Equilibrium Charge-State Populations of Carbon Ions from 2 to 10 MeV/amu inH2,N2, Ar, and Ni

Abstract

Measurements of the equilibrium fractions of ${\mathrm{C}}^{6+}$, ${\mathrm{C}}^{5+}$, and ${\mathrm{C}}^{4+}$ ions as a function of ion energy have been made using a gas cell with differentially pumped exit slits and a magnet which spatially separates ions emerging from the slits in different charge states. The separated ion beams are intercepted with different thicknesses of foil and stopped in a junction counter, and charge-state populations are determined from the relative number of counts in each peak of the resulting pulse-height spectrum.

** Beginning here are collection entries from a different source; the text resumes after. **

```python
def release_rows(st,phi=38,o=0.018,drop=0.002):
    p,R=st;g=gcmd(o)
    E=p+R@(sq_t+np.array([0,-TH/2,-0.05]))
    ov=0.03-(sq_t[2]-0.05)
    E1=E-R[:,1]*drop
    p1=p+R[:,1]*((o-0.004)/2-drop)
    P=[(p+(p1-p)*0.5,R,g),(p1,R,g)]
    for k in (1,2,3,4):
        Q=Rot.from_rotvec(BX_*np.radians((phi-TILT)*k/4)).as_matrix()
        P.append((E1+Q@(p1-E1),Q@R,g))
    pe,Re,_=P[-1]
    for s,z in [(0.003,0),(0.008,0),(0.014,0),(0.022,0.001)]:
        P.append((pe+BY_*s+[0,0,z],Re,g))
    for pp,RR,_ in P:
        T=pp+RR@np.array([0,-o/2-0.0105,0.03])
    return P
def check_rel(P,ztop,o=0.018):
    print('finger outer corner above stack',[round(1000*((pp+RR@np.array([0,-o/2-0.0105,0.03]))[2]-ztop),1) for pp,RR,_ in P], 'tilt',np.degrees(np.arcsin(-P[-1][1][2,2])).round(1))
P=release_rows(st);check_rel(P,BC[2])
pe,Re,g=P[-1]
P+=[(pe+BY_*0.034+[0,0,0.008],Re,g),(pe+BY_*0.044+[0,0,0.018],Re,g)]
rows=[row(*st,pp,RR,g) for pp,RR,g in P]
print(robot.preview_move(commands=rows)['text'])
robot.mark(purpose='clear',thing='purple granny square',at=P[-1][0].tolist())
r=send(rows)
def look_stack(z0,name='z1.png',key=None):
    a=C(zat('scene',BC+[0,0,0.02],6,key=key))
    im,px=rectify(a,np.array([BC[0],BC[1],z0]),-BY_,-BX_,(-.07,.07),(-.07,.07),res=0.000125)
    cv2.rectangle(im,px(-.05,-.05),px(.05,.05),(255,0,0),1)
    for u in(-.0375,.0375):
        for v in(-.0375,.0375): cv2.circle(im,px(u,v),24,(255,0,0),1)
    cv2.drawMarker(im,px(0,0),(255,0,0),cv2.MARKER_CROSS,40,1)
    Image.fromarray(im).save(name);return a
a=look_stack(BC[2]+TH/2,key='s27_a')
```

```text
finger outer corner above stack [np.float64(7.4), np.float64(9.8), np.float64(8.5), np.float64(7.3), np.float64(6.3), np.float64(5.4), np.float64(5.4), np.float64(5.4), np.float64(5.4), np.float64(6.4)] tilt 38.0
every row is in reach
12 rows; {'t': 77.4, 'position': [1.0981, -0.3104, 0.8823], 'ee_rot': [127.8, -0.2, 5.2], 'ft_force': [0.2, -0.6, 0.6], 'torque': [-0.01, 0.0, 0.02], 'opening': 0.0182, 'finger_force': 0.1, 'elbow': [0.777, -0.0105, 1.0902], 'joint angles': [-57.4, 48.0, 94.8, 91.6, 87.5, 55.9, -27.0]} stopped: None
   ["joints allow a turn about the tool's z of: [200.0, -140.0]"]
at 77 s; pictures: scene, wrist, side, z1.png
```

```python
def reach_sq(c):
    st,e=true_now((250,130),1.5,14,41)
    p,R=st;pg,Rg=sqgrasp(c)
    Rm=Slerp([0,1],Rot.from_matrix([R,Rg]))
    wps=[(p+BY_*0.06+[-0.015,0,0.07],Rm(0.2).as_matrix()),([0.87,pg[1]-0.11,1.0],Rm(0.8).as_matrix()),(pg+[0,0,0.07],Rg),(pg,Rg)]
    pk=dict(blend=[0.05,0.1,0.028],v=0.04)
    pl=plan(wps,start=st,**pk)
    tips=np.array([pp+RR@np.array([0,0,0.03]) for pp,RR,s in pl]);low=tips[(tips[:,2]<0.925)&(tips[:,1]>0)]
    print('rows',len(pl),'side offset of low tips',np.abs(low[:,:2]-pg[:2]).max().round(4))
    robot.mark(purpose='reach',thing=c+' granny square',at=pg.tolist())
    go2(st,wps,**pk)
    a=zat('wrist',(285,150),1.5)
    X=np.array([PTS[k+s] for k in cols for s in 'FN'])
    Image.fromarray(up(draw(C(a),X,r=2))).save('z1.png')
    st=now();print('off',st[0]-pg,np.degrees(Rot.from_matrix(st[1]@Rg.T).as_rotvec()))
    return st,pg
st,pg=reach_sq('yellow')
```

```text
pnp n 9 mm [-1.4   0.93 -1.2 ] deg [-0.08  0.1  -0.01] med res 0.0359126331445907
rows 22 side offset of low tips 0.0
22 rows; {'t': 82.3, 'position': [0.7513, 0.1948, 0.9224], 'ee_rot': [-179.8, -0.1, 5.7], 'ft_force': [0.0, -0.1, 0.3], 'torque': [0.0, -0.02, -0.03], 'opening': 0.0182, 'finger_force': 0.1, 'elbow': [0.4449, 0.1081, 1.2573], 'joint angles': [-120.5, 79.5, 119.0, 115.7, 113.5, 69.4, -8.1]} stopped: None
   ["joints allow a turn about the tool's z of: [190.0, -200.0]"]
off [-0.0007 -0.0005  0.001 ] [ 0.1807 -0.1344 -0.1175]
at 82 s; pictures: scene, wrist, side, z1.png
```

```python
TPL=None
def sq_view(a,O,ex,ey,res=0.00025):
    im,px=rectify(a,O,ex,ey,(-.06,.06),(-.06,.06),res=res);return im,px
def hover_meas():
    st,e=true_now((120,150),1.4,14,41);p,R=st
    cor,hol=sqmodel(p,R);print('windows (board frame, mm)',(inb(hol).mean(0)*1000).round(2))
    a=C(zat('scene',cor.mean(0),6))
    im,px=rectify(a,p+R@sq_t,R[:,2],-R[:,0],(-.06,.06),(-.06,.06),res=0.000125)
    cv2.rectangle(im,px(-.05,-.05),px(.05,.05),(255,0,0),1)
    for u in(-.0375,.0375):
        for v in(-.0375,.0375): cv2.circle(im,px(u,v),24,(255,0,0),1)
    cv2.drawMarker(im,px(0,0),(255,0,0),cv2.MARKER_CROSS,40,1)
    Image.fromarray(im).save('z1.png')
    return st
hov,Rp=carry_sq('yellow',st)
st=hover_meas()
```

Estimated errors are as small as ±0.002 in the population and ±0.05 MeV/amu in the energy. The rms charge of the ions is found to be a function of the material through which they are passing. The rms charge in gaseous ${\mathrm{N}}_2$ and Ar is higher than in solids of neighboring atomic number at ion energies of 3 MeV/amu, but is the same in these gases and in the solids at 8 MeV/amu. At all energies measured, the charge in ${\mathrm{H}}_2$ is anomalously high. The increased charge in solids is ascribed to a large electron-loss cross section at low energies, which shortens the time between collisions to the extent that the loss cross section is affected by excitation of the electron of the carbon ion. Estimates based on a crude model indicate that electron capture by the carbon ions takes place predominantly from the $K$ shell of ${\mathrm{N}}_2$ and the $L$ shell of Ar. The anomalous charge in ${\mathrm{H}}_2$ is apparently due to the absence of a shell from which capture is highly probable.